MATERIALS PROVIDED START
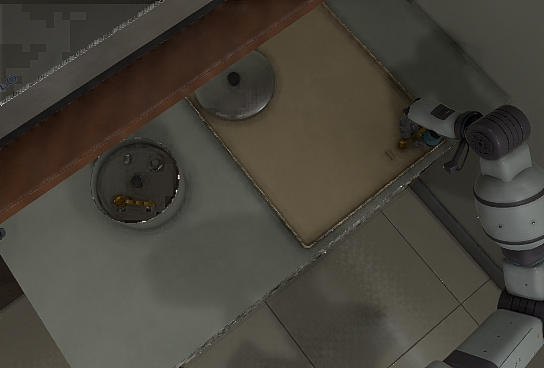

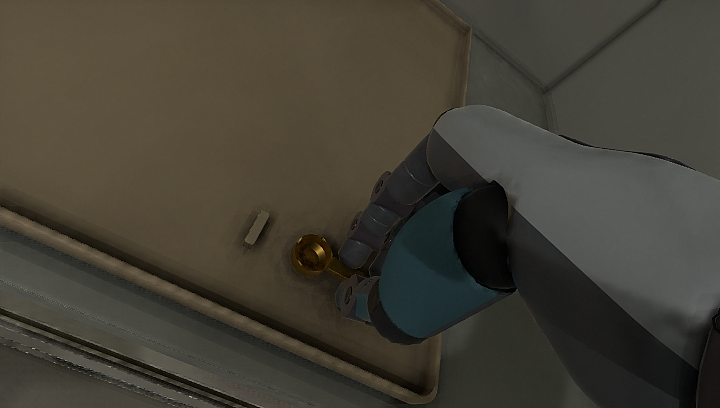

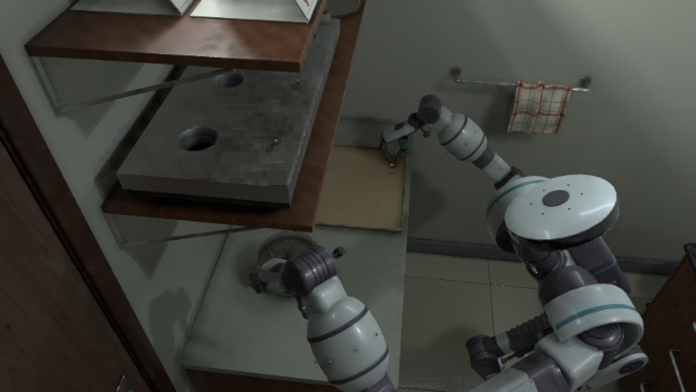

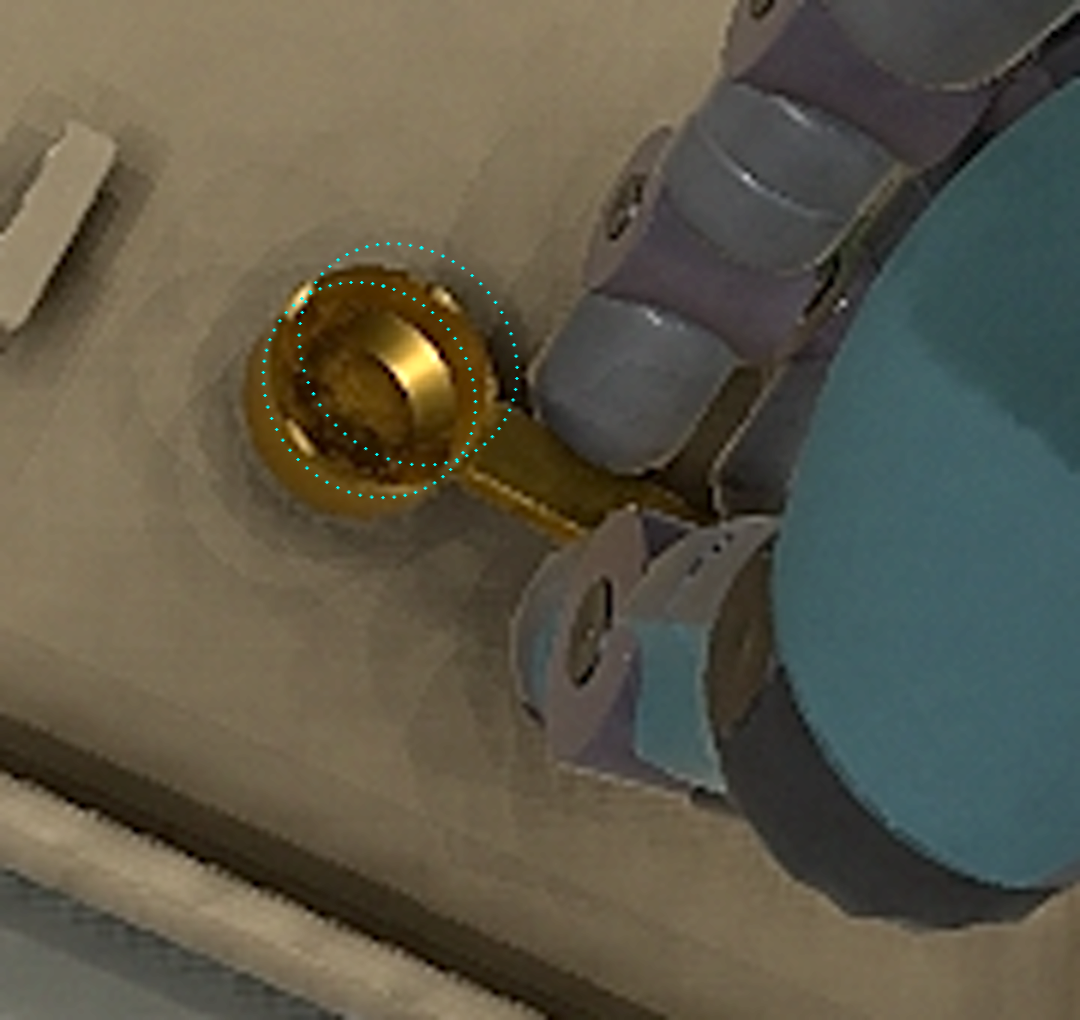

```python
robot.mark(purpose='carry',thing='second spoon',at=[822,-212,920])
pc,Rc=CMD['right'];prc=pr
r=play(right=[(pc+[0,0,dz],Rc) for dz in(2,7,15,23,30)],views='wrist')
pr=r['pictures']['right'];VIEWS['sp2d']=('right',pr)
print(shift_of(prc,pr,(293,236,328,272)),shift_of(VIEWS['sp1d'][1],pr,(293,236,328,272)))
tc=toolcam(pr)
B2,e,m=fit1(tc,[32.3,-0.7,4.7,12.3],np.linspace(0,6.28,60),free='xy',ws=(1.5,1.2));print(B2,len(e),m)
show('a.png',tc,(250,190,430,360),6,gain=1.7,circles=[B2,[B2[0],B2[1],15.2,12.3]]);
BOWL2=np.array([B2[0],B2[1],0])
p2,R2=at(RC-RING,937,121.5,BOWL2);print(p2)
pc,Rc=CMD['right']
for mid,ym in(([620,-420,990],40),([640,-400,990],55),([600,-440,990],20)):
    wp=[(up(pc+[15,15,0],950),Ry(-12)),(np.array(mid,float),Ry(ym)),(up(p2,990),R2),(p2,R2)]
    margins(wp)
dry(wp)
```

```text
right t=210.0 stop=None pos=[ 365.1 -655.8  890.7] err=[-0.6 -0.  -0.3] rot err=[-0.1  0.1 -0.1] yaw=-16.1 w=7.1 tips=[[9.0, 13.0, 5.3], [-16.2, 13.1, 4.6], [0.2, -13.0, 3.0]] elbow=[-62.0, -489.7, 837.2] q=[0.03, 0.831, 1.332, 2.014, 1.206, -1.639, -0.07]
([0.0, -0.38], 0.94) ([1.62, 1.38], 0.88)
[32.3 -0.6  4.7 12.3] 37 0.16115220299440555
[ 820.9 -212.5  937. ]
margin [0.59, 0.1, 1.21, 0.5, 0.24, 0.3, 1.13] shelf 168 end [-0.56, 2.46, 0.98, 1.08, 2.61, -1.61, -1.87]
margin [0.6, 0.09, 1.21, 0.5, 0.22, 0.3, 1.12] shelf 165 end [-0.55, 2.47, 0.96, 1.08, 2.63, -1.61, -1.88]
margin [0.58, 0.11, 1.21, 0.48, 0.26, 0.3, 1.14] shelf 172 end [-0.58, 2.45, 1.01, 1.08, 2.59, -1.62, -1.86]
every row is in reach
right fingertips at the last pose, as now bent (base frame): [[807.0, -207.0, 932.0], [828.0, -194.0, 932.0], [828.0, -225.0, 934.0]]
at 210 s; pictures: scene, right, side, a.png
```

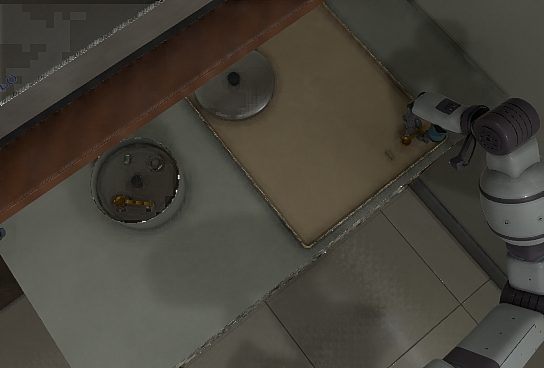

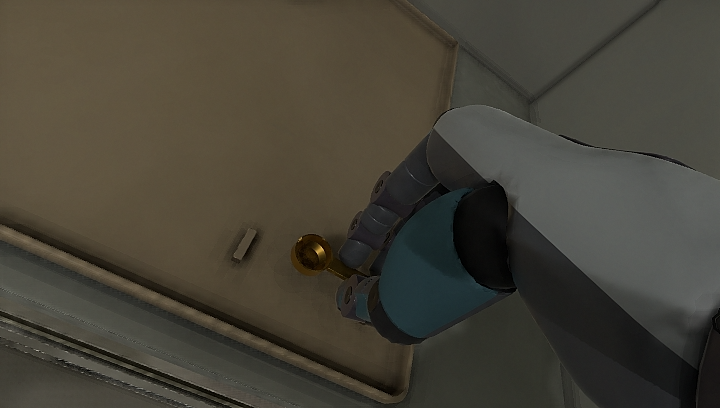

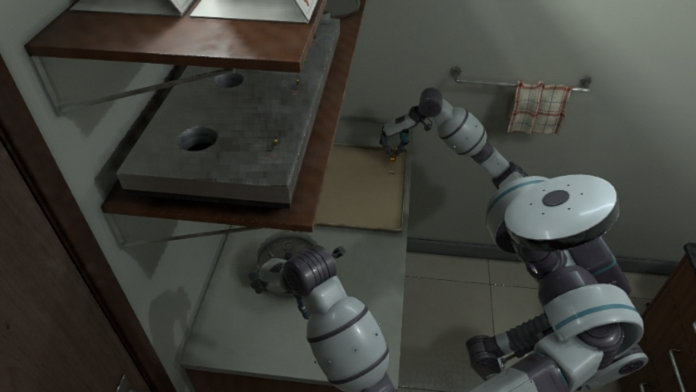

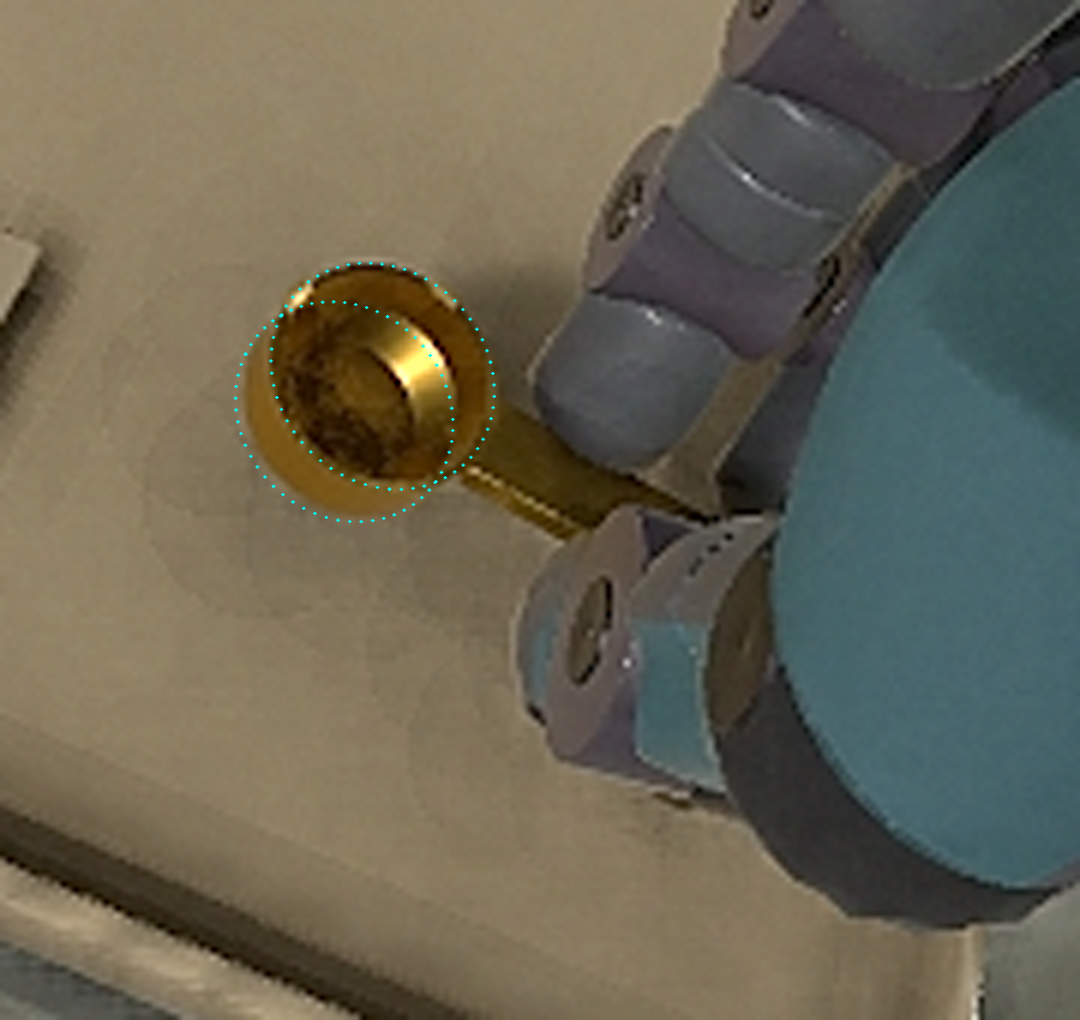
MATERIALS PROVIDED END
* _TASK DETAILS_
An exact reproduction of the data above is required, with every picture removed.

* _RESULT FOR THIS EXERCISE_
```python
robot.mark(purpose='carry',thing='second spoon',at=[822,-212,920])
pc,Rc=CMD['right'];prc=pr
r=play(right=[(pc+[0,0,dz],Rc) for dz in(2,7,15,23,30)],views='wrist')
pr=r['pictures']['right'];VIEWS['sp2d']=('right',pr)
print(shift_of(prc,pr,(293,236,328,272)),shift_of(VIEWS['sp1d'][1],pr,(293,236,328,272)))
tc=toolcam(pr)
B2,e,m=fit1(tc,[32.3,-0.7,4.7,12.3],np.linspace(0,6.28,60),free='xy',ws=(1.5,1.2));print(B2,len(e),m)
show('a.png',tc,(250,190,430,360),6,gain=1.7,circles=[B2,[B2[0],B2[1],15.2,12.3]]);
BOWL2=np.array([B2[0],B2[1],0])
p2,R2=at(RC-RING,937,121.5,BOWL2);print(p2)
pc,Rc=CMD['right']
for mid,ym in(([620,-420,990],40),([640,-400,990],55),([600,-440,990],20)):
    wp=[(up(pc+[15,15,0],950),Ry(-12)),(np.array(mid,float),Ry(ym)),(up(p2,990),R2),(p2,R2)]
    margins(wp)
dry(wp)
```

```text
right t=210.0 stop=None pos=[ 365.1 -655.8  890.7] err=[-0.6 -0.  -0.3] rot err=[-0.1  0.1 -0.1] yaw=-16.1 w=7.1 tips=[[9.0, 13.0, 5.3], [-16.2, 13.1, 4.6], [0.2, -13.0, 3.0]] elbow=[-62.0, -489.7, 837.2] q=[0.03, 0.831, 1.332, 2.014, 1.206, -1.639, -0.07]
([0.0, -0.38], 0.94) ([1.62, 1.38], 0.88)
[32.3 -0.6  4.7 12.3] 37 0.16115220299440555
[ 820.9 -212.5  937. ]
margin [0.59, 0.1, 1.21, 0.5, 0.24, 0.3, 1.13] shelf 168 end [-0.56, 2.46, 0.98, 1.08, 2.61, -1.61, -1.87]
margin [0.6, 0.09, 1.21, 0.5, 0.22, 0.3, 1.12] shelf 165 end [-0.55, 2.47, 0.96, 1.08, 2.63, -1.61, -1.88]
margin [0.58, 0.11, 1.21, 0.48, 0.26, 0.3, 1.14] shelf 172 end [-0.58, 2.45, 1.01, 1.08, 2.59, -1.62, -1.86]
every row is in reach
right fingertips at the last pose, as now bent (base frame): [[807.0, -207.0, 932.0], [828.0, -194.0, 932.0], [828.0, -225.0, 934.0]]
at 210 s; pictures: scene, right, side, a.png
```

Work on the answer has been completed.